Now, the full equations of motion can be written as

\[\begin{align*} \dot{\bold{a}}(t) &= A\bold{a}(t) + B\bold{a_{in}}(t) \\ \bold{a_{out}}(t) &= C\bold{a}(t) + D\bold{a_{in}}(t) \end{align*}\]

Quadrature Operator Basis

Optical Modes

We can also represent the state of the system using quadrature operators, defined by the relations:

\[x = \frac{1}{\sqrt{2}}(a^\dagger + a) \quad \quad p = \frac{i}{\sqrt{2}}(a^\dagger - a)\]
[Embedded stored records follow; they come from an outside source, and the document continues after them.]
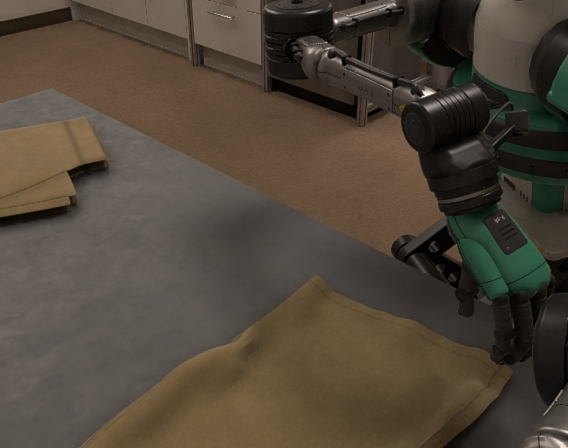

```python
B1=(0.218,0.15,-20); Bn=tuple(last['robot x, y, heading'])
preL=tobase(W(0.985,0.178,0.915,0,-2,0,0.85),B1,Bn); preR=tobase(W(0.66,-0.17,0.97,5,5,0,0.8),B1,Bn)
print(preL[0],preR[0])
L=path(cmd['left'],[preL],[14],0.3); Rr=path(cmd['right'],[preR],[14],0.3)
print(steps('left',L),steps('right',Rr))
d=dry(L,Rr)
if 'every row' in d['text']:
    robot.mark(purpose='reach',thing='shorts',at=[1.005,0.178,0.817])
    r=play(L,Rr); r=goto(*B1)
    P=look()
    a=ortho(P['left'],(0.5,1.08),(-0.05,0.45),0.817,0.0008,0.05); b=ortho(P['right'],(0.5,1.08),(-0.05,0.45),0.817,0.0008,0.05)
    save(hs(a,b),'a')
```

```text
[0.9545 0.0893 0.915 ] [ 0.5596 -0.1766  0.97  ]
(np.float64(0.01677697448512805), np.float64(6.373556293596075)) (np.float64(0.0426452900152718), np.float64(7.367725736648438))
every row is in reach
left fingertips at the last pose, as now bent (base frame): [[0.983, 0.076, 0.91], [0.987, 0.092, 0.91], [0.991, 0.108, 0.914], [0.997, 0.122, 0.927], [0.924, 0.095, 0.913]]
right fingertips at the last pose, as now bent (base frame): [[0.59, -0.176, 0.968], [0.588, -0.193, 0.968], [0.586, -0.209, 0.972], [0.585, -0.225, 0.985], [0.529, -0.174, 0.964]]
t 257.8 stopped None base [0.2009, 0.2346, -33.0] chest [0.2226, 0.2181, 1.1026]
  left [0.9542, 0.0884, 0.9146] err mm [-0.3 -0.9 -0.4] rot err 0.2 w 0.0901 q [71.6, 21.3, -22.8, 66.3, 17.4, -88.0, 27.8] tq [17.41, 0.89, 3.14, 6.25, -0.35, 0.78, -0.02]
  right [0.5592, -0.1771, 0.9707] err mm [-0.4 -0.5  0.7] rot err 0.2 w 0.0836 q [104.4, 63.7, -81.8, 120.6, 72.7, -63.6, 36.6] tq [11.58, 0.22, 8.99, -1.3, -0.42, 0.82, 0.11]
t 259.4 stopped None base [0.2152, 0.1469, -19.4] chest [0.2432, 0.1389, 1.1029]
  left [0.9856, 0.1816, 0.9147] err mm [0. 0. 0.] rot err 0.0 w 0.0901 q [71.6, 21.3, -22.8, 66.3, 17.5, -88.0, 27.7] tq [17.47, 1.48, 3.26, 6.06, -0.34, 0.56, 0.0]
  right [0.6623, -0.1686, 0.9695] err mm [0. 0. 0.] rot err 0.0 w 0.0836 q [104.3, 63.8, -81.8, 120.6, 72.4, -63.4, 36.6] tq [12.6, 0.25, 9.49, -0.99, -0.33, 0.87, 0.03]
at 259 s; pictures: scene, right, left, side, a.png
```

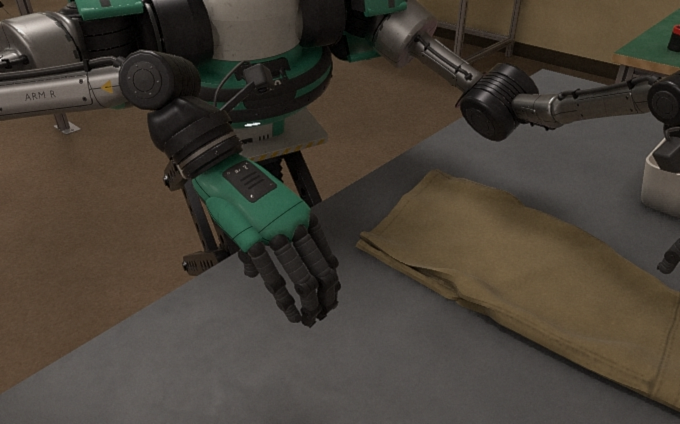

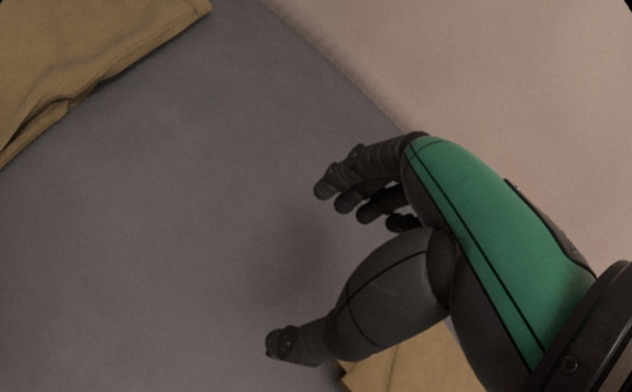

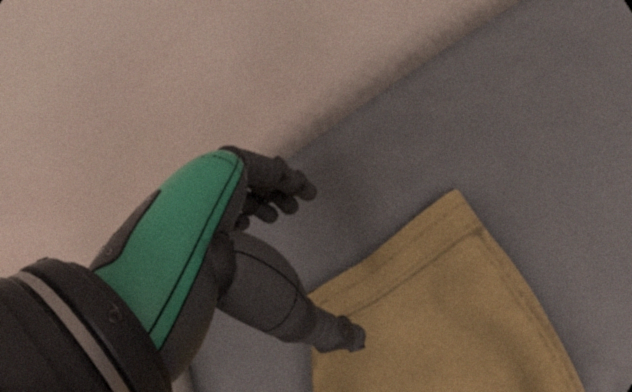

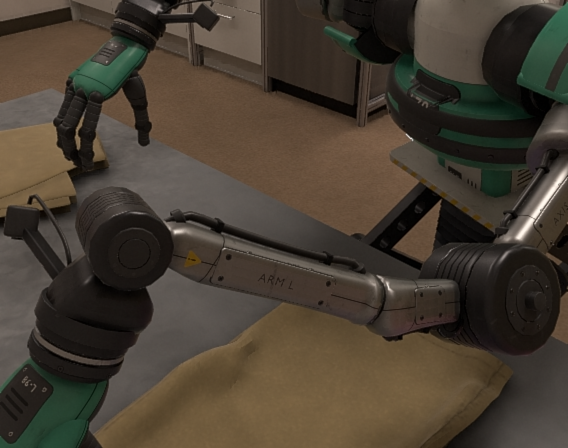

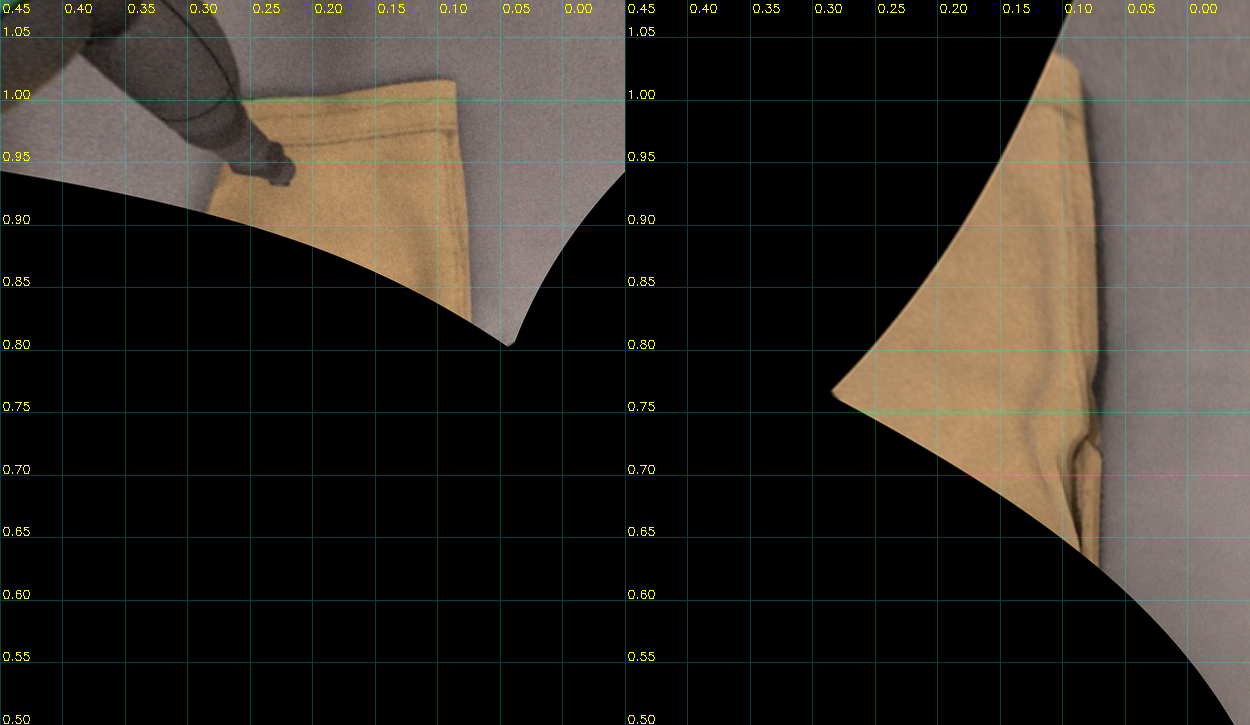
note that for a single mode,

\[\begin{bmatrix} x \\ p \end{bmatrix} = \frac{1}{\sqrt{2}} \begin{pmatrix} 1 & 1\\ -i & i \end{pmatrix} \begin{bmatrix} a \\ a^\dagger \end{bmatrix},\]

giving the vector relationship

\[\bold{x}(t) = \begin{bmatrix} x_1(t) \\ p_1(t) \\ \vdots \\ x_m(t) \\ p_m(t) \end{bmatrix} = \frac{1}{\sqrt{2}} \begin{pmatrix} 1 & 1 & \cdots & 0 & 0 \\ i & -i & \cdots & 0 & 0 \\ \vdots & \vdots & \ddots & \vdots & \vdots \\ 0 & 0 & \cdots & 1 & 1 \\ 0 & 0 & \cdots & i & -i \end{pmatrix} \begin{bmatrix} a_1(t) \\ a^\dagger_1(t) \\ \vdots \\ a_m(t) \\ a^\dagger_m(t) \end{bmatrix} = T_m \bold{a}(t) .\]

Where $T_m = I_m \otimes T$ and we have defined $T$ to be the single mode transformation matrix.

The full equations of motion in the quadrature basis are

\[\begin{align*} \dot{\bold{x}}(t) &= A\bold{x}(t) + B\bold{u}(t) \\ \bold{y}(t) &= C\bold{x}(t) + D\bold{u}(t) \end{align*}\]

Mechanical Modes

The operators $x$ and $p$ have different units for mechanical systems compared to optical quadratures, and thus the transformation from annihilation and creation operators to quadratures takes a slightly different form.

\[\begin{bmatrix} x \\ p \end{bmatrix} = \frac{1}{\sqrt{2m\omega}} \begin{pmatrix} 1 & 1 \\ -i m \omega & i m \omega \end{pmatrix} \begin{bmatrix} a \\ a^\dagger \end{bmatrix}\]

Named Inputs and Outputs

Our SLH systems have named input and output ports. When dealing with linear systems, we double the number of inputs and outputs by considering annihilation and creation operators or both quadratures separately. When specifying a single quadrature, use the syntax [:in][1].